La spesa “veg” è sempre più alla portata di tutti, ma tra scaffali e confezioni dai colori naturali non è sempre facile capire cosa sia davvero sano o vegetale.
Nel video qui sotto, Cristiana Bucella, autrice di Vegetale non banale*, ci ricorda che non basta scegliere un prodotto vegetale per fare una spesa consapevole: bisogna leggere bene le etichette.
Guarda il video: Cristiana Bucella spiega come leggere le etichette dei prodotti plant-based
I consigli di Cristiana Bucella con Vegetale non Banale
Nel suo approccio concreto, Cristiana invita a osservare con attenzione le etichette:
- Controlla la lunghezza della lista ingredienti: se è troppo lunga, probabilmente il prodotto è molto lavorato.
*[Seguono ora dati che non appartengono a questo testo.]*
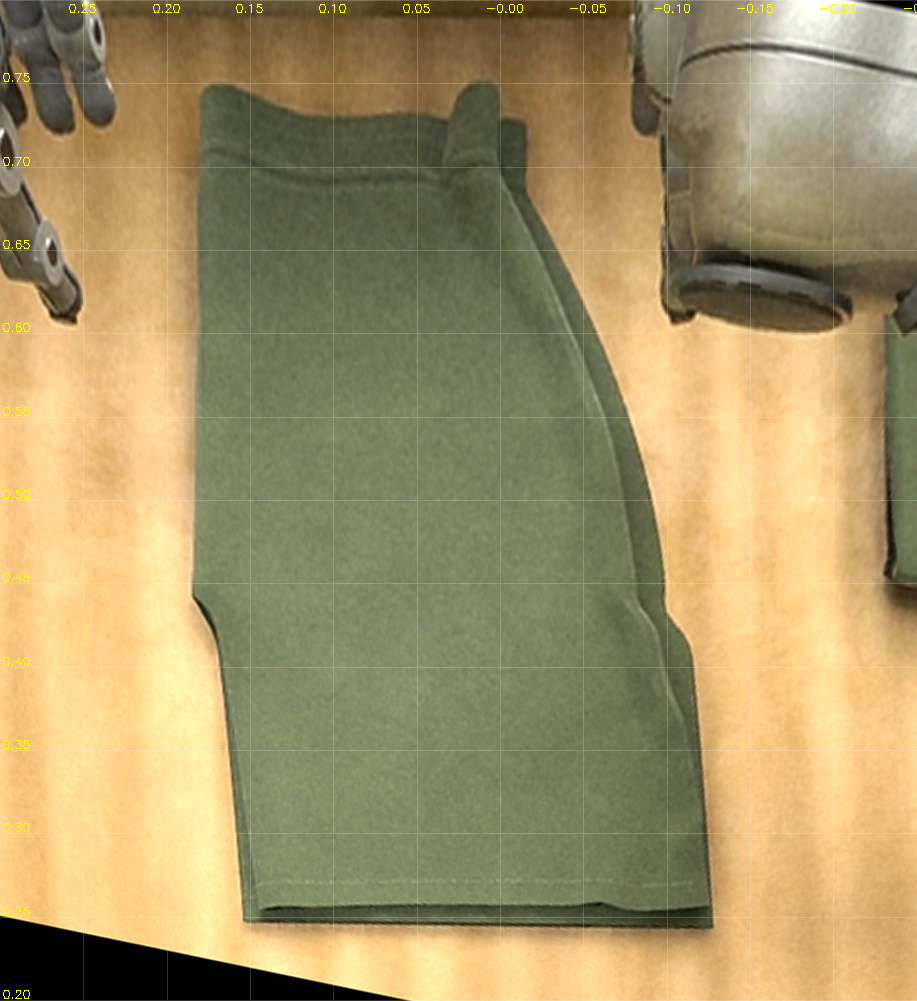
- Occhio agli zuccheri nascosti: sciroppo di glucosio o zucchero invertito sono ingredienti che sarebbe meglio limitare.
‘Meno ingredienti, cibo meno processato’, ricorda Bucella. E attenzione anche a dove vengono conservati sullo scaffale, come l’olio di semi di lino che troppo spesso viene tenuto fuori dal banco frigo.
“A base vegetale” non sempre significa “vegano”
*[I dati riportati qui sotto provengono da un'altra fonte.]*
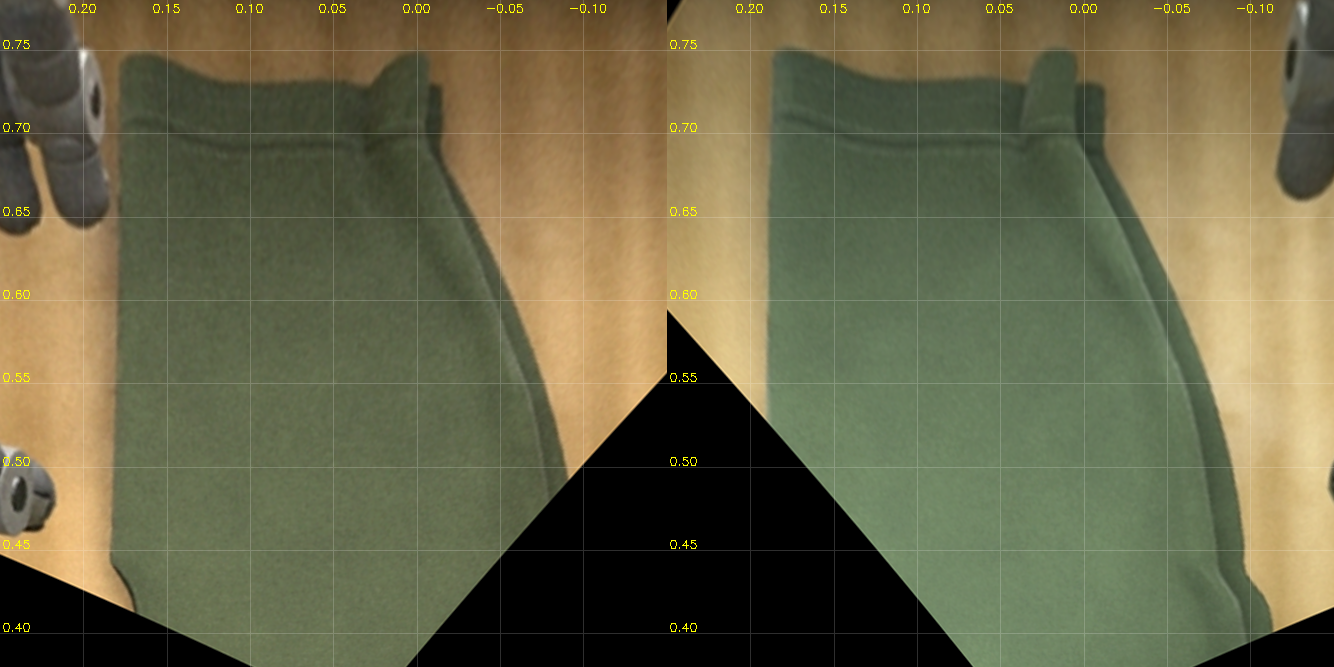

Aggiungiamo anche altri suggerimenti utili per fare una spesa veg con consapevolezza. Ad esempio, non basta leggere il fronte della confezione: un prodotto “a base vegetale” non è automaticamente vegano.
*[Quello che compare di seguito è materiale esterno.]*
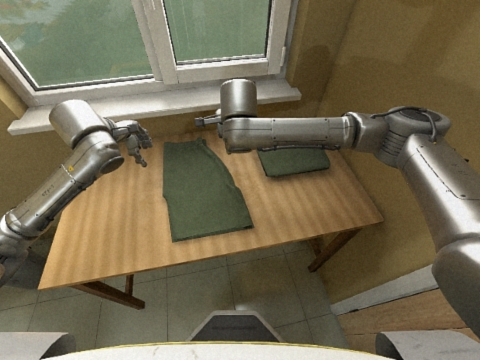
Alcune panne da montare, ad esempio, contengono proteine del latte, pur dichiarandosi vegetali. Prendiamo in esame la panna Hoplà da montare, che riporta “a base vegetale” ma, leggendo l’etichetta, troviamo proprio le proteine del latte: chi vuole una scelta vegana quindi dovrà optare per prodotti diversi (la stessa Hoplà propone anche una linea prodotti 100% vegetale)
Il consiglio: controllare sempre la lista ingredienti, come previsto dal Regolamento (UE) 1169/2011, che impone di indicare chiaramente la presenza di allergeni o ingredienti di origine animale.
Ingredienti da tenere d’occhio
Anche tra i prodotti “plant-based” o “vegetariani”, alcuni ingredienti derivano comunque da fonti animali, come sottolinea anche VeganOk.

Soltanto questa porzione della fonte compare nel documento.